I only had so much time, energy and emotional bandwidth.  It was more important to save that for 5 young kids and DH.  In your case, is there some housekeeping standard you could let slide during this emergency period?  I would cut out anything that isn't critical.

Melodies87's picture

Emotional bandwidth. Yes. Nailed it. 

You are so right 

I went into this thinking "thank god his kids are so small! They aren't going to suffer and we aren't going to have fights like we would if they were older and I was trying to fit into their lives!"

And in a way it has gone like that. My parents were split by the time I was 5 and my stepmother means more to me than anyone else in my adult relationships. She's my rock. And I just assumed that's how it was going to be for me. The thing is that in exchange for your sKids loving you like a parent, you have to love them like a parent in return. And that's hard business! 

I think you hit the nail on the head here. I think I need to relinquish some control and realize that school and housework aren't the sum total of successful co parenting. 

JRI's picture

Our 5 kids are all in their 50s now.  Do any of them remember anything about my housekeeping?  Nobody mentions it and they all range from average to fanatically clean in their homes.  Same with the meals, laundry and yard.  What do they remember?  They will often say, "You said such and such".  I usually can't remember it but it will sound like something I'd say.  They remember DH taking them out on weekends to fish, go to the skating rink, swimming pool or wherever.  (He did that to give me respite).
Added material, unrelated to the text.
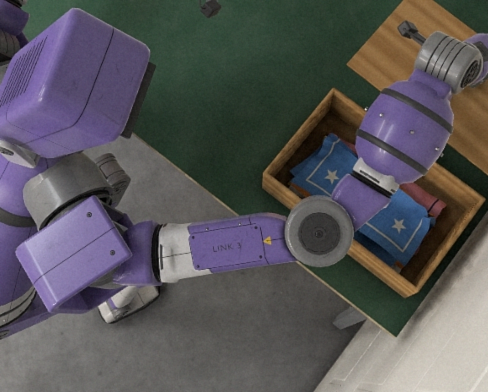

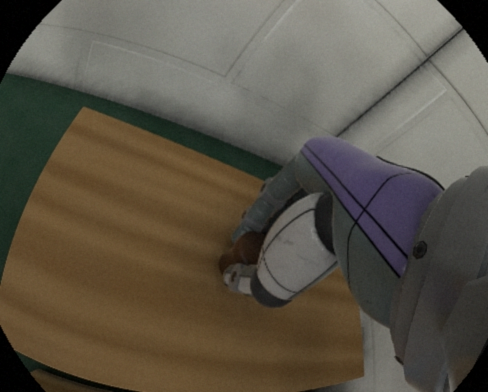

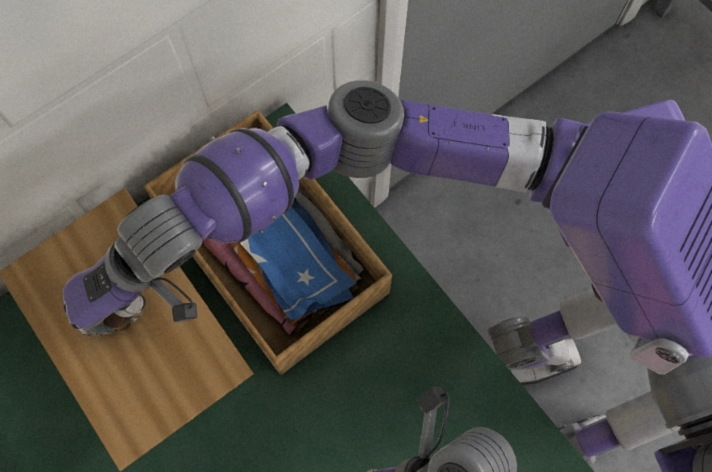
They remember us letting all their friends come over.  They remember all the pets.  My son remembers and thanked me for being a den mother. 

I had a problem with letting go.  The laundry started overwhelming me in the early days, so DH who had never done it, learned how to do it (many grayish pink loads til he learned to sort).  Nobody in my family had ever had a cleaning lady, there was a pride in doing it well yourself.   I felt sluttish that I couldnt cope but then nobody in my family ever had 5 kids so close in age or could afford it.  There were a number of control issues I struggled with but the alternative was me being depressed and feeling beaten down.

Good luck, Melodies87!

Melodies87's picture

I love that. Are you close with your stepkids now that they're grown? I always wonder what our family will look like in ten years or twenty. 

JRI's picture

My relationships with my SKs are as different as tbey are.  I am on ST as I try to deal with SD59, a manipulative person who I am disengaged from as much as possible.  We are civil and polite.  I accept she will be in my life while DH83 lives.
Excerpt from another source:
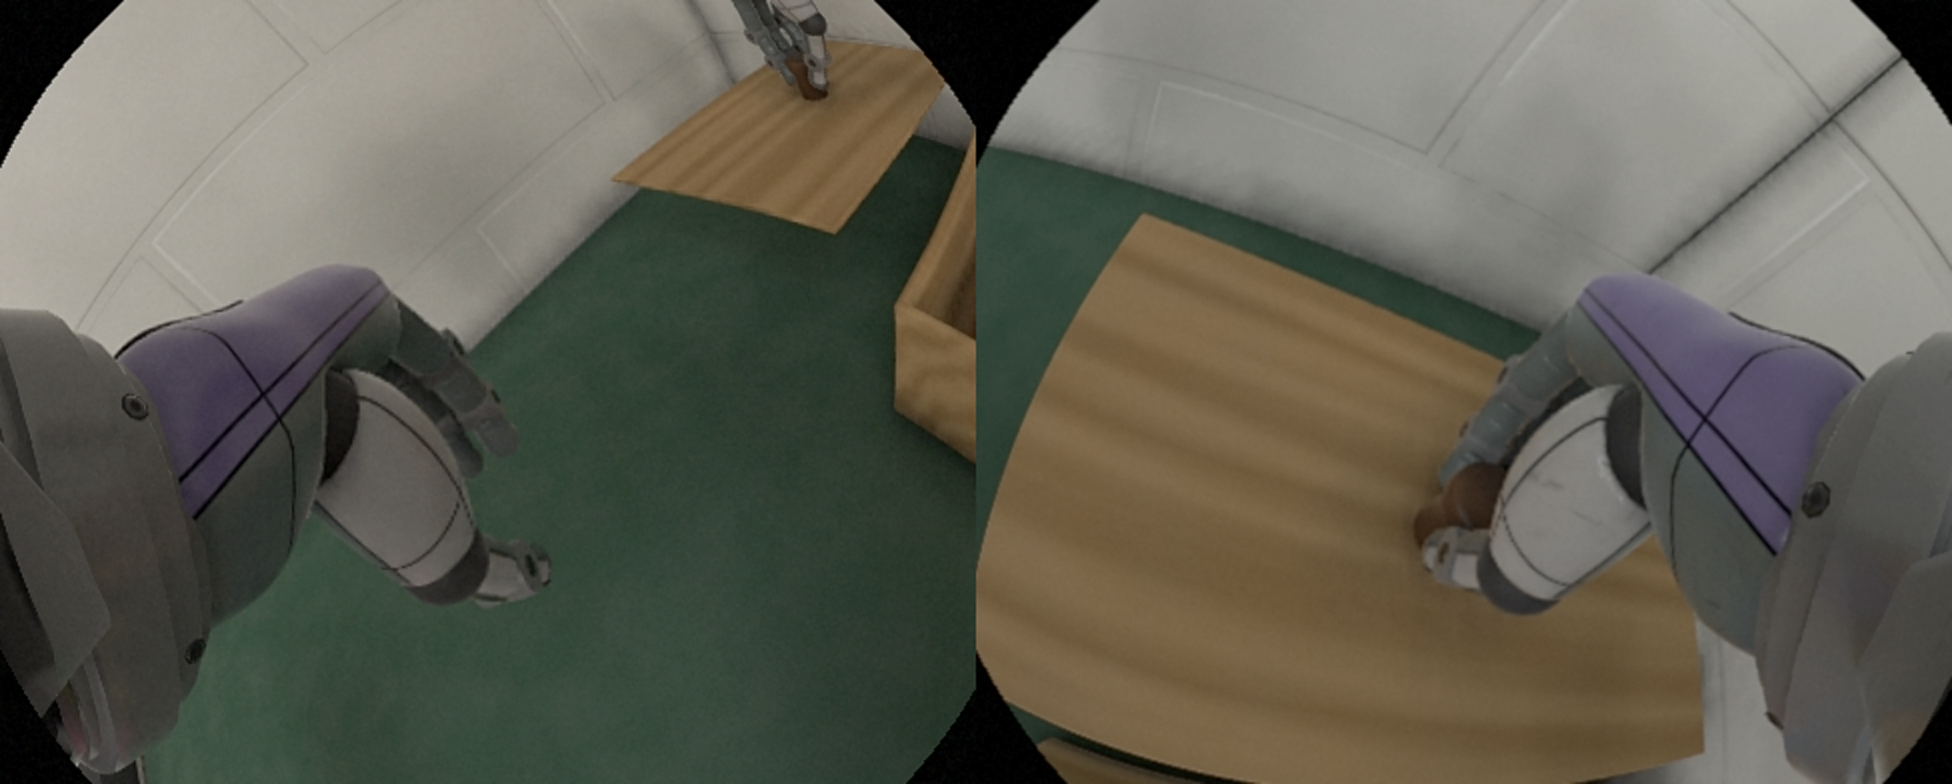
OSS57 as a dear, introverted man.  He accepted me best of his siblings.  I can tell he likes me.  I often felt he was the under dog and didn't get as much attention as the other two.  When we need something, he comes.  This winter after a heavy snowfall, he called to ask if we needed him to shovel.  DH said no.  OSS and a friend came anyway and did it all.

YSS53 and I have always had an arms-length relationship.  He was loyal to BM and I think that colored his actions.  I disengaged from him in the teen years when neither he nor DH listened to me.  He lives out of town so neither of us sees him much but we have a mutually respectful relationship.

SD59 is the needy, manipulative mooch.  OSS57 is the introverted loner.  DS56 is the extroverted techie.  DD55 is an empathetic artist who rarely leaves her house.  YSS53 is a world-class salesman selling luxury vehicles.  See what I mean?   Nothing in common except their years here.  Lol.

 

Melodies87's picture

I'm much closer with my young SS. He is a doll. I've always gotten on better with boys though. Love love being a boy mom.